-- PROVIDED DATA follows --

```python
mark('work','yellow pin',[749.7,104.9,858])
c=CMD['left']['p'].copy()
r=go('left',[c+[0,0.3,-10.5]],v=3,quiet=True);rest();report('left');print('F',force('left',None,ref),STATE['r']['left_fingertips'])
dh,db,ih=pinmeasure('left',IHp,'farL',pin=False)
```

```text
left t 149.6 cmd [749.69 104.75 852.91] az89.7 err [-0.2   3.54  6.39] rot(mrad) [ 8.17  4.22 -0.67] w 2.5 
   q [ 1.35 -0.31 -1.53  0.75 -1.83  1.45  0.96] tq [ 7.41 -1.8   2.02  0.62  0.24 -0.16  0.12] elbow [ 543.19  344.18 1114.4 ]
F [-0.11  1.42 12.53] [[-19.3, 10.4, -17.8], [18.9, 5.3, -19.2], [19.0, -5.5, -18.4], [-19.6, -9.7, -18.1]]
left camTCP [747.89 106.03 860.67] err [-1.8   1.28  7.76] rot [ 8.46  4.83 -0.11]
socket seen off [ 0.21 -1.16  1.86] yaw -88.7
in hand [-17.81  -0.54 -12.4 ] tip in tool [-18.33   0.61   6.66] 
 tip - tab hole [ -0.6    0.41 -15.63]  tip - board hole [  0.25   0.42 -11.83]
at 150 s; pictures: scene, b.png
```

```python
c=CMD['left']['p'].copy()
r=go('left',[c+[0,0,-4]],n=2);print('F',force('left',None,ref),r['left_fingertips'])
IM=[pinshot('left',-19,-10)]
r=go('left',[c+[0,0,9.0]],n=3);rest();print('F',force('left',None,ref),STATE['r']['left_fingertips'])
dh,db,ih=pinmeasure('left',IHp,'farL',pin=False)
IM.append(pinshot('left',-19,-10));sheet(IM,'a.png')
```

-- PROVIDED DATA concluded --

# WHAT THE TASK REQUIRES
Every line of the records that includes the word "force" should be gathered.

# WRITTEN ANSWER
r=go('left',[c+[0,0.3,-10.5]],v=3,quiet=True);rest();report('left');print('F',force('left',None,ref),STATE['r']['left_fingertips'])
r=go('left',[c+[0,0,-4]],n=2);print('F',force('left',None,ref),r['left_fingertips'])
r=go('left',[c+[0,0,9.0]],n=3);rest();print('F',force('left',None,ref),STATE['r']['left_fingertips'])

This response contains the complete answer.